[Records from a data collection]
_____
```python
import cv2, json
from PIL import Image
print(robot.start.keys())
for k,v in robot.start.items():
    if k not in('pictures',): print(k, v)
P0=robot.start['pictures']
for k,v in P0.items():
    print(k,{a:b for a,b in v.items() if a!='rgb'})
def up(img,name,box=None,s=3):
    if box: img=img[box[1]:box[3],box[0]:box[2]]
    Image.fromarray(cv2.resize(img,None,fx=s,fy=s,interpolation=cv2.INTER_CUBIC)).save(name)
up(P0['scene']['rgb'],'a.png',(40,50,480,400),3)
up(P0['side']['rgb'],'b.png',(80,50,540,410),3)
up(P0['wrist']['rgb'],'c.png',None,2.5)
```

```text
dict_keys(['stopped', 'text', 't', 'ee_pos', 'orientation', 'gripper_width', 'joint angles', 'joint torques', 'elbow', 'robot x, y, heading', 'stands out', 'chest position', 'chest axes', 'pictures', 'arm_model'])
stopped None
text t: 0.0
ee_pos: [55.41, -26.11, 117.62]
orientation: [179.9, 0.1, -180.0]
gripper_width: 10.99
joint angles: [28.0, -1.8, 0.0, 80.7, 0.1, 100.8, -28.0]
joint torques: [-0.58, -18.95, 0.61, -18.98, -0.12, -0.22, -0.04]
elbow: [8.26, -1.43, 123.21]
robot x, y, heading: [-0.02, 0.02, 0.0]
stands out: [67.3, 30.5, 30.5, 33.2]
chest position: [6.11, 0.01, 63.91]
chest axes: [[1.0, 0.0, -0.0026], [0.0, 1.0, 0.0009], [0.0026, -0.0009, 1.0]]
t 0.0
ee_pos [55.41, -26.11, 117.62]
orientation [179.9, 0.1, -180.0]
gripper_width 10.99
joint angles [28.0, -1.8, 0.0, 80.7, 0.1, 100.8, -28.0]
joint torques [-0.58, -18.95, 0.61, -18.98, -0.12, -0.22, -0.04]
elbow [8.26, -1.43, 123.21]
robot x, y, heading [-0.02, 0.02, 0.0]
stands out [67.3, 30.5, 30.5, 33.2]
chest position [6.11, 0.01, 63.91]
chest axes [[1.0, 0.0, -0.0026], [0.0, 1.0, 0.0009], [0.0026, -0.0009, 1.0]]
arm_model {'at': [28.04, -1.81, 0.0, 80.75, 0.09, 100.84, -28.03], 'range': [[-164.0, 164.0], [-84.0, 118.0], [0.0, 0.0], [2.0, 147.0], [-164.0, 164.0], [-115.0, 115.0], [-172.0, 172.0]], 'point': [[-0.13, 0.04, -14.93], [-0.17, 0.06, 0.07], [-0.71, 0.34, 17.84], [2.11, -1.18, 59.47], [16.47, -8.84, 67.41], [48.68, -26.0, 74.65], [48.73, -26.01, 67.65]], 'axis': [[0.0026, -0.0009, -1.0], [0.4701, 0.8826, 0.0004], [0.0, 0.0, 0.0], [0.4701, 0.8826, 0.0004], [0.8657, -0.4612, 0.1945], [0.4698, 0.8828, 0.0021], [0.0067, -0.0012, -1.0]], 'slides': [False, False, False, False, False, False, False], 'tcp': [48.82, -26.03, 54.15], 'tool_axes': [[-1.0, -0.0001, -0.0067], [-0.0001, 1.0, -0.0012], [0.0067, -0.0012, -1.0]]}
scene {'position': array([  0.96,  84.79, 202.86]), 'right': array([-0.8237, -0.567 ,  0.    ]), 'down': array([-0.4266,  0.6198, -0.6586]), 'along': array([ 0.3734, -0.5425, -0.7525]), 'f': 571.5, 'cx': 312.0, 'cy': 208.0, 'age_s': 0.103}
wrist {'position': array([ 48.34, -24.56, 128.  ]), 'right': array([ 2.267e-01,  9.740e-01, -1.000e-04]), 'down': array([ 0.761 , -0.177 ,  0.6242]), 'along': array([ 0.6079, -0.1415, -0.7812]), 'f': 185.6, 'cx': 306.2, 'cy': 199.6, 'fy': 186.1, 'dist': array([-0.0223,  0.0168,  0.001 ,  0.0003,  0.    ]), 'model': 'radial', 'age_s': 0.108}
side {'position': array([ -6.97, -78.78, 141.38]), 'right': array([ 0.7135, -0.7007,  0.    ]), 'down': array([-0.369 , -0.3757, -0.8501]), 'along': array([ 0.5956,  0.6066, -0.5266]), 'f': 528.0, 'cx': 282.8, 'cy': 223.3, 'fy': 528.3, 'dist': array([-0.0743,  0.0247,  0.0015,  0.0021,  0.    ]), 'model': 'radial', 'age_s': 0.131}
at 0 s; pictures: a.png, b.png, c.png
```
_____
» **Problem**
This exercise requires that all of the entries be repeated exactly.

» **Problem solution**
```python
import cv2, json
from PIL import Image
print(robot.start.keys())
for k,v in robot.start.items():
    if k not in('pictures',): print(k, v)
P0=robot.start['pictures']
for k,v in P0.items():
    print(k,{a:b for a,b in v.items() if a!='rgb'})
def up(img,name,box=None,s=3):
    if box: img=img[box[1]:box[3],box[0]:box[2]]
    Image.fromarray(cv2.resize(img,None,fx=s,fy=s,interpolation=cv2.INTER_CUBIC)).save(name)
up(P0['scene']['rgb'],'a.png',(40,50,480,400),3)
up(P0['side']['rgb'],'b.png',(80,50,540,410),3)
up(P0['wrist']['rgb'],'c.png',None,2.5)
```

```text
dict_keys(['stopped', 'text', 't', 'ee_pos', 'orientation', 'gripper_width', 'joint angles', 'joint torques', 'elbow', 'robot x, y, heading', 'stands out', 'chest position', 'chest axes', 'pictures', 'arm_model'])
stopped None
text t: 0.0
ee_pos: [55.41, -26.11, 117.62]
orientation: [179.9, 0.1, -180.0]
gripper_width: 10.99
joint angles: [28.0, -1.8, 0.0, 80.7, 0.1, 100.8, -28.0]
joint torques: [-0.58, -18.95, 0.61, -18.98, -0.12, -0.22, -0.04]
elbow: [8.26, -1.43, 123.21]
robot x, y, heading: [-0.02, 0.02, 0.0]
stands out: [67.3, 30.5, 30.5, 33.2]
chest position: [6.11, 0.01, 63.91]
chest axes: [[1.0, 0.0, -0.0026], [0.0, 1.0, 0.0009], [0.0026, -0.0009, 1.0]]
t 0.0
ee_pos [55.41, -26.11, 117.62]
orientation [179.9, 0.1, -180.0]
gripper_width 10.99
joint angles [28.0, -1.8, 0.0, 80.7, 0.1, 100.8, -28.0]
joint torques [-0.58, -18.95, 0.61, -18.98, -0.12, -0.22, -0.04]
elbow [8.26, -1.43, 123.21]
robot x, y, heading [-0.02, 0.02, 0.0]
stands out [67.3, 30.5, 30.5, 33.2]
chest position [6.11, 0.01, 63.91]
chest axes [[1.0, 0.0, -0.0026], [0.0, 1.0, 0.0009], [0.0026, -0.0009, 1.0]]
arm_model {'at': [28.04, -1.81, 0.0, 80.75, 0.09, 100.84, -28.03], 'range': [[-164.0, 164.0], [-84.0, 118.0], [0.0, 0.0], [2.0, 147.0], [-164.0, 164.0], [-115.0, 115.0], [-172.0, 172.0]], 'point': [[-0.13, 0.04, -14.93], [-0.17, 0.06, 0.07], [-0.71, 0.34, 17.84], [2.11, -1.18, 59.47], [16.47, -8.84, 67.41], [48.68, -26.0, 74.65], [48.73, -26.01, 67.65]], 'axis': [[0.0026, -0.0009, -1.0], [0.4701, 0.8826, 0.0004], [0.0, 0.0, 0.0], [0.4701, 0.8826, 0.0004], [0.8657, -0.4612, 0.1945], [0.4698, 0.8828, 0.0021], [0.0067, -0.0012, -1.0]], 'slides': [False, False, False, False, False, False, False], 'tcp': [48.82, -26.03, 54.15], 'tool_axes': [[-1.0, -0.0001, -0.0067], [-0.0001, 1.0, -0.0012], [0.0067, -0.0012, -1.0]]}
scene {'position': array([  0.96,  84.79, 202.86]), 'right': array([-0.8237, -0.567 ,  0.    ]), 'down': array([-0.4266,  0.6198, -0.6586]), 'along': array([ 0.3734, -0.5425, -0.7525]), 'f': 571.5, 'cx': 312.0, 'cy': 208.0, 'age_s': 0.103}
wrist {'position': array([ 48.34, -24.56, 128.  ]), 'right': array([ 2.267e-01,  9.740e-01, -1.000e-04]), 'down': array([ 0.761 , -0.177 ,  0.6242]), 'along': array([ 0.6079, -0.1415, -0.7812]), 'f': 185.6, 'cx': 306.2, 'cy': 199.6, 'fy': 186.1, 'dist': array([-0.0223,  0.0168,  0.001 ,  0.0003,  0.    ]), 'model': 'radial', 'age_s': 0.108}
side {'position': array([ -6.97, -78.78, 141.38]), 'right': array([ 0.7135, -0.7007,  0.    ]), 'down': array([-0.369 , -0.3757, -0.8501]), 'along': array([ 0.5956,  0.6066, -0.5266]), 'f': 528.0, 'cx': 282.8, 'cy': 223.3, 'fy': 528.3, 'dist': array([-0.0743,  0.0247,  0.0015,  0.0021,  0.    ]), 'model': 'radial', 'age_s': 0.131}
at 0 s; pictures: a.png, b.png, c.png
```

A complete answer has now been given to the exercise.